FIG. 1 is a graph showing a result of analyzing a nitride powder nitrided in an example of the present invention with an X-ray diffractometer.

FIG. 2 is a graph showing a result of analysis of a nitride powder nitrided in Comparative Example 1 with an X-ray diffractometer.

FIG. 3 is a graph showing a result of analyzing the nitride powder nitrided in Comparative Example 2 with an X-ray diffractometer.
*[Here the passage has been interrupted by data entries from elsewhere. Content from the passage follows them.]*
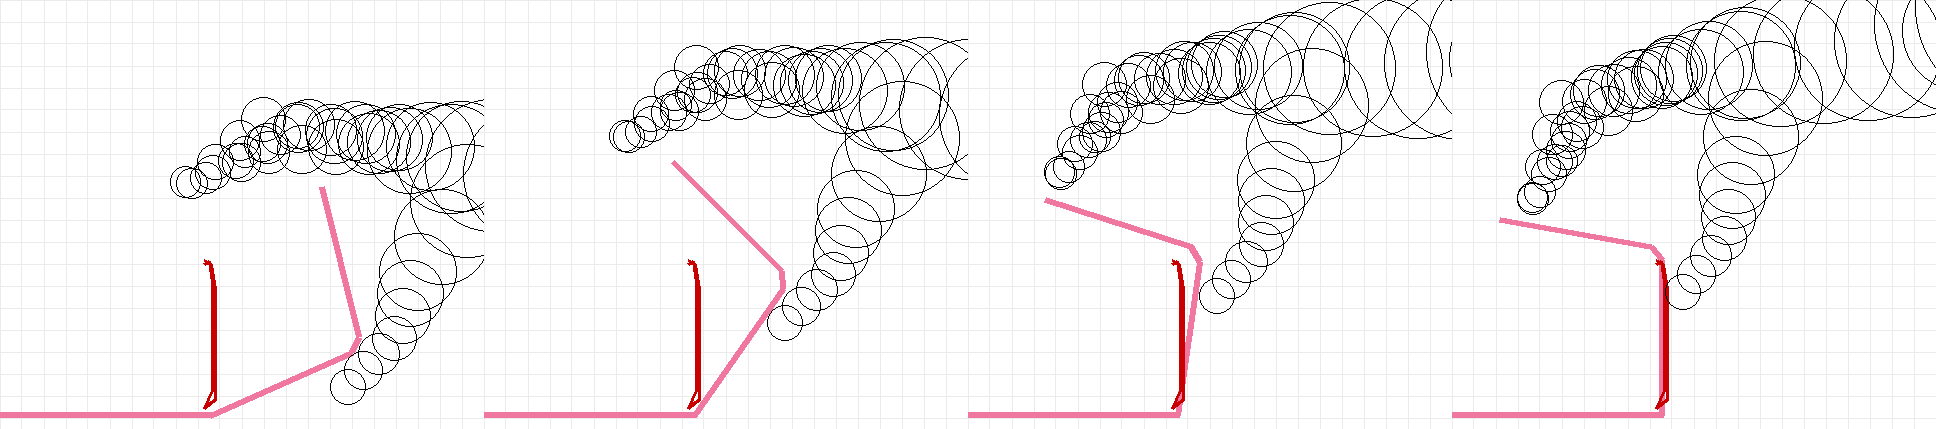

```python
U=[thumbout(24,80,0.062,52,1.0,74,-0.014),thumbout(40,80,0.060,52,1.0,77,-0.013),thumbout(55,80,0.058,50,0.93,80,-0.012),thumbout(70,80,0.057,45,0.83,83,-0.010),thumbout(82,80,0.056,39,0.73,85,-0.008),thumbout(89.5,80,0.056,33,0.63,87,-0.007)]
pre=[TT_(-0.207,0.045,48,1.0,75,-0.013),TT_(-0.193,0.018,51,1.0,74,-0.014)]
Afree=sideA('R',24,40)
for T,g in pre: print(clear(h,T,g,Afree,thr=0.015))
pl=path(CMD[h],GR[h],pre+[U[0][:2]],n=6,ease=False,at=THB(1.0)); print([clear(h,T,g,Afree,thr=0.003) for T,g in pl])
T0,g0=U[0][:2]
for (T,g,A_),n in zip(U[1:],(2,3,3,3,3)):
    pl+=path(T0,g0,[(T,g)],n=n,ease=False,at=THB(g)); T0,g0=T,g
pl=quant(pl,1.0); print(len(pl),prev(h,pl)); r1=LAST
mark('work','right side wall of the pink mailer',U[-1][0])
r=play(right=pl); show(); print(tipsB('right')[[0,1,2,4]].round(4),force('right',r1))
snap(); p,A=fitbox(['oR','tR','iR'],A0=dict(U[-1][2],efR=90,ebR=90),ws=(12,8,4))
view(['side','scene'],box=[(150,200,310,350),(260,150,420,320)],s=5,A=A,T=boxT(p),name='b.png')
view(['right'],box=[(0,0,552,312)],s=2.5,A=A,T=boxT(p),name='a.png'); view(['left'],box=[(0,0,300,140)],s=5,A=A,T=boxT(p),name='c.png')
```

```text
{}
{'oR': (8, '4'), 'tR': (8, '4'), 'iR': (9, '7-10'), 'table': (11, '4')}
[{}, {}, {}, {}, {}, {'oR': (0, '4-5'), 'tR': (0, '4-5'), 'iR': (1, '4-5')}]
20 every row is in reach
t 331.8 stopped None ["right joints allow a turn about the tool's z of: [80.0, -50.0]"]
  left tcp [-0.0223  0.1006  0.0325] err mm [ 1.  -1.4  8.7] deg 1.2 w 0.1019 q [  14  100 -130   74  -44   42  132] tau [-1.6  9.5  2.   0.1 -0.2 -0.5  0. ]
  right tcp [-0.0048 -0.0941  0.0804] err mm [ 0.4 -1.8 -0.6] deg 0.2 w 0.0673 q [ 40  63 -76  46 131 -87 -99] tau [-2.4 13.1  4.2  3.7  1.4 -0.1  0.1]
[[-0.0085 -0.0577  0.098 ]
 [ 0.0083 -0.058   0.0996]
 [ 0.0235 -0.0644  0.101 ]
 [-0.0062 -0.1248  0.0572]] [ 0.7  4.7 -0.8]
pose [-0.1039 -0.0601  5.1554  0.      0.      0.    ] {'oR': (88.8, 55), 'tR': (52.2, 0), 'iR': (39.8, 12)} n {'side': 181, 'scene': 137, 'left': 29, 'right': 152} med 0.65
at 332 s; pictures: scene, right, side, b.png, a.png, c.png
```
─────────────────────────────────────────────────── ─── Continuation of the front page (51) Int.Cl. ⁶ Identification number Internal reference number FI Technical indication C22C 38/00 303 D H01F 1/04 (72) Inventor Hiroshi Ikeda 6-1, Honmachi, Tanashi, Tokyo No. 12 Citizen Watch Co., Ltd. Tanashi Factory

Claims (1)

[Claims] 1. An alloy represented by Re ₂ TM ₁₇ (wherein Re is a rare earth metal mainly composed of Sm and TM is one or more transition metals mainly composed of Fe) is nitrided with a mixed gas of nitrogen and hydrogen. In the method for producing the obtained rare earth-iron-nitrogen based magnet, the particle size of the Re ₂ TM ₁₇ alloy powder to be nitrided is 75 μm or less, and the mixed gas used has a hydrogen to nitrogen mixing ratio of 5% to 30%. Yes, the Re ₂ TM ₁₇ alloy powder
Within the mixed gas pressure of 0 atm or higher, 350 ° C to 43 ° C.
Rare earths characterized by heating to a temperature of 0 ° C and nitriding
Method for manufacturing iron-nitrogen permanent magnet.